An unknown star has poked through the sky over toward Saint Petersburg, on the horizon of the Gulf of Finland. She too is the first of this journey. She doesn’t sparkle, she throbs. I’m walking in the fine sand under a row of flags jerked this way and that by the wind. I’ve missed the sea. Today has been a day full of blue visions, free thoughts that the hinterland had kept reined in. Memory: that’s the key theme. If Germany has been able to pilot her expansion, it is in part because she has admitted her historical responsibilities, and this admission has made her light and less ambiguous, even in lands where she had committed the worst atrocities. Not Italy. Italy continues to pretend that it was not Fascist and that it won the war. Instead, it was Fascist—and how!—and it lost the war right on the border where I grew up.

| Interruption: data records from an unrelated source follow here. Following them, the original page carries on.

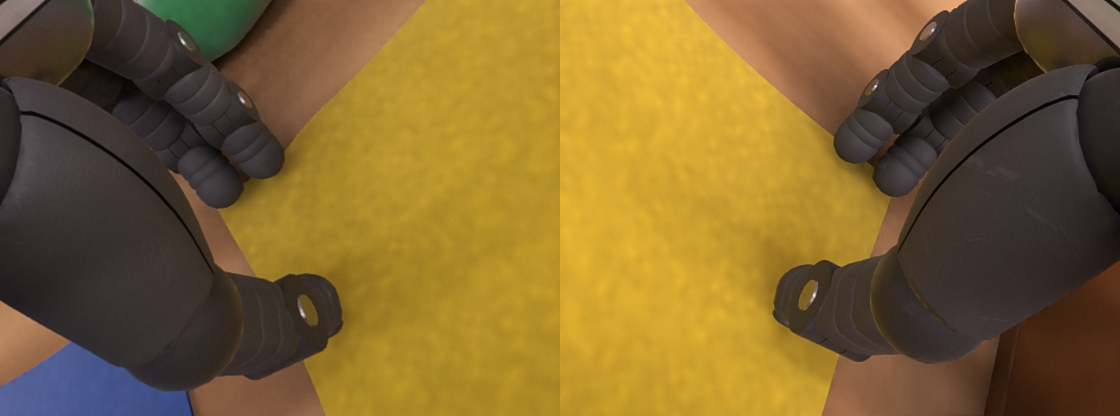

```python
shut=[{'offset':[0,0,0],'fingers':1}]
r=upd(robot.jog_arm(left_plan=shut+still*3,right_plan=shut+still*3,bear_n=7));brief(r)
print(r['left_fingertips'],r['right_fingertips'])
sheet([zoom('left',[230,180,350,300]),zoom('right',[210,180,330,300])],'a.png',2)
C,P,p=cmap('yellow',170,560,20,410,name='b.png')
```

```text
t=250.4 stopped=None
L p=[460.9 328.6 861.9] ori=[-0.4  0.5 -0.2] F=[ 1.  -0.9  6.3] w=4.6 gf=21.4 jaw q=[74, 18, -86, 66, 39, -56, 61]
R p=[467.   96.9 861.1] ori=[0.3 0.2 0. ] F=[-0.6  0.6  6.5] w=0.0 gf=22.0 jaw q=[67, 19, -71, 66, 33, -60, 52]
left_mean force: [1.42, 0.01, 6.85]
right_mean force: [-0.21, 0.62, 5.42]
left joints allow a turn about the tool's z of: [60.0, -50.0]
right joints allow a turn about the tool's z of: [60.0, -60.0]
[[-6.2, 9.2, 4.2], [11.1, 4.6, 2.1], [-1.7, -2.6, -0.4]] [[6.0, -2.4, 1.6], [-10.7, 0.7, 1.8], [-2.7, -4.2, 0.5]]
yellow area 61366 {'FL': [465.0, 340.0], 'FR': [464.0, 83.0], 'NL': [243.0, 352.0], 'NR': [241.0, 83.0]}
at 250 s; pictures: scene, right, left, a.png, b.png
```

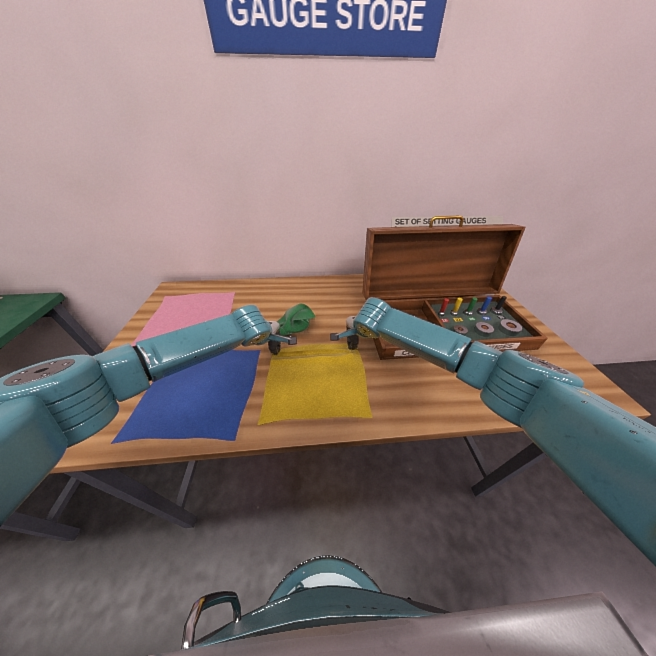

Germany has made her “days of memory” into a time of responsibility and repentance. For our part, the word memory almost always rhymes with self-absolution. I beg you, don’t talk to me about “Italians, good people,” because I live at the scene of the crime. In Trieste, Mussolini proclaimed the racial laws against the Jews, and that disgraceful choice had its prelude almost twenty years earlier with the political, economic, and linguistic oppression of the vast Slovene community. I know that during the war there were not only Nazi concentration camps, but also camps run by the Fascists, with thousands of deaths from hunger and privation. Why is there so little talk about that? Why do we keep on digging up the time of the atrocious postwar Yugoslavian vendettas as though they came out of nowhere? Italy has never had its Nuremberg. That’s why it does not have the standing to ask its neighbors to do some cleaning up in their own memories. That’s why a piece of my gulf is still outside of the European Community.
We have dinner at the seaside. On the other side of the restaurant’s glass front, the sky is sporting green and orange stripes. We don’t have the slightest idea how we’re going to head south tomorrow. There aren’t any trains. We’ve seen the station in Narva, as empty as a mortuary. Twenty years ago, the timetable had hundreds of departures for Warsaw, Berlin, and Prague. Today the traffic is limited to five half-empty trains: two from Moscow for Tallinn, two from Tallinn to Saint Petersburg, and one from Narva to the capital. Only east-west trains, and all of them—who knows why—in the middle of the night. During the day, only buses, but even they don’t follow the main axis of our vertical Europe. “Nobody gets off in Narva,” the ticket seller in Saint Petersburg had told us. We’re beginning to understand why.

7. MIDDLE LANDS
“I’M GOING TO TARTU, south of here. Do you want a ride?”
Alexander Adamov, forty-five, a Russian-speaking Estonian citizen, sees us struggling with the extremely complicated bus schedules posted on a bulletin board in the main square of Narva and offers us two seats in his compact car in exchange for gas money. We go for it without a second thought, and here we are riding along amid cleared fields strewn with enormous rocks, left behind by Quaternary glaciers. This is the landscape—vaguely reminiscent of Brittany, or ancient Courland, one of the many mythological regions of Central Europe—that the collision of empires and the mobility of borders have erased from the maps.